Publié le 30 septembre 2025 à 18h22. La proposition du président colombien Gustavo Petro d’intensifier la coopération en matière de renseignement avec le Venezuela suscite de vives inquiétudes en Colombie et pourrait, selon des analystes, constituer une provocation envers les États-Unis, alors que Washington a récemment révoqué son visa.
- Gustavo Petro a suggéré une collaboration renforcée en matière de renseignement avec le Venezuela pour lutter contre les groupes armés dans la région de Catatumbo.

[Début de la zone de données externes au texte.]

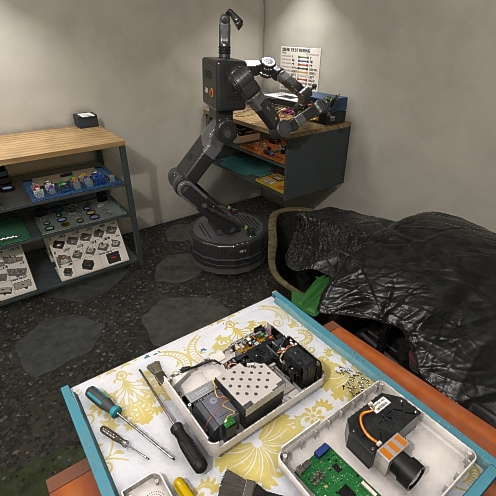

- Des experts mettent en garde contre le manque de garanties et les risques potentiels d’une telle coopération, notamment la possibilité que des informations sensibles parviennent à des groupes illégaux.
- Cette proposition intervient après la révocation du visa américain de Gustavo Petro, ce qui alimente les spéculations sur une dimension politique de cette initiative.
L’idée d’un échange d’informations plus étroit entre les forces militaires colombiennes et vénézuéliennes, soulevée par le président Petro lors d’un conseil des ministres, a rapidement suscité un débat animé. Selon des observateurs, cette initiative, bien que présentée comme une réponse à la crise sécuritaire dans la région de Catatumbo, manque de fondement solide et pourrait avoir des conséquences imprévisibles.
Le président Petro a insisté sur la nécessité de cette coopération, déclarant :
« Ministre de la Défense, sans crainte, nous devons articuler l’intelligence et l’action des forces militaires vénézuéliennes et des nôtres. Compliqué, mais il est basique que cela devienne bien meilleur. »
Gustavo Petro, président de la Colombie
Cependant, des analystes soulignent que la proposition soulève des questions cruciales quant à la fiabilité du gouvernement vénézuélien et à la possibilité que des informations sensibles tombent entre de mauvaises mains. Walter Arévalo, professeur de droit international à l’Université de Rosario, estime que cette initiative est « à double détente », c’est-à-dire qu’elle comporte des risques importants et pourrait être contre-productive.
Selon Arévalo, un partage d’informations efficace nécessite une confiance mutuelle et une perspective commune sur les menaces. Il explique :
« Malheureusement, si vous souhaitez réaliser des avancées opérationnelles, il est nécessaire de partager des informations avec des personnes de l’autre côté de la frontière, qui peuvent observer les mouvements de groupes illégaux dans une autre perspective. Ce n’est que de cette manière qu’il est possible de construire une vision conjointe sur les voies de distribution dans lesquels ils ont un impact plus important, que les petites organisations soutiennent les grandes structures criminelles et, en outre, les agents ou les autorités de l’État pourraient agir en collusion avec ces groupes illégaux. »
Walter Arévalo, professeur de droit international à l’Université de Rosario
Le ministre de la Défense, Pedro Sánchez, a affirmé qu’il n’y avait pas de communication en cours avec son homologue vénézuélien, Vladimir Godfather. Cette déclaration intervient après que l’attention s’est portée sur un dissident des FARC, identifié comme l’un des cerveaux de l’attaque contre le candidat à la présidence Miguel Uribe Turbay, décédé des suites de ses blessures en août dernier. Sánchez a également confirmé la mort de José Aldinever Sierra Sabogal, alias Zarco Aldinever, chef de la deuxième Marquetalia, tué par l’ELN près de la frontière colombo-vénézuélienne.
D’autres experts, comme Luis Fernando Trejos de l’Université du Nord, soulignent le manque de détails juridiques et territoriaux concernant cette proposition. Ils craignent que cette initiative ne conduise à un déplacement des intérêts en dehors de la lutte contre la violence. Trejos met en garde :
« Les menaces qui sont destinées à combattre non plus, en particulier celles de nature binationale identifiées. Et il est problématique, étant donné qu’il existe des preuves claires que les secteurs militaires vénézuéliens maintiennent la coordination avec l’ELN du côté vénézuélien de la frontière. »
Luis Fernando Trejos, professeur à l’Université du Nord
La politologue Socorro Ramírez a également souligné l’absence de discussion sur la situation des Colombiens détenus arbitrairement par le régime vénézuélien. Laura Bonilla, chercheuse à la Fondation Paix et Réconciliation, estime que cette proposition ressemble davantage à une provocation envers les États-Unis qu’à une véritable stratégie militaire. Enfin, Eduardo Pizarro Leongómez, politologue et professeur à l’Université nationale, a déclaré qu’un échange d’informations sensibles entre Bogotá et Caracas n’est pas opportun dans le contexte actuel de sécurité nationale.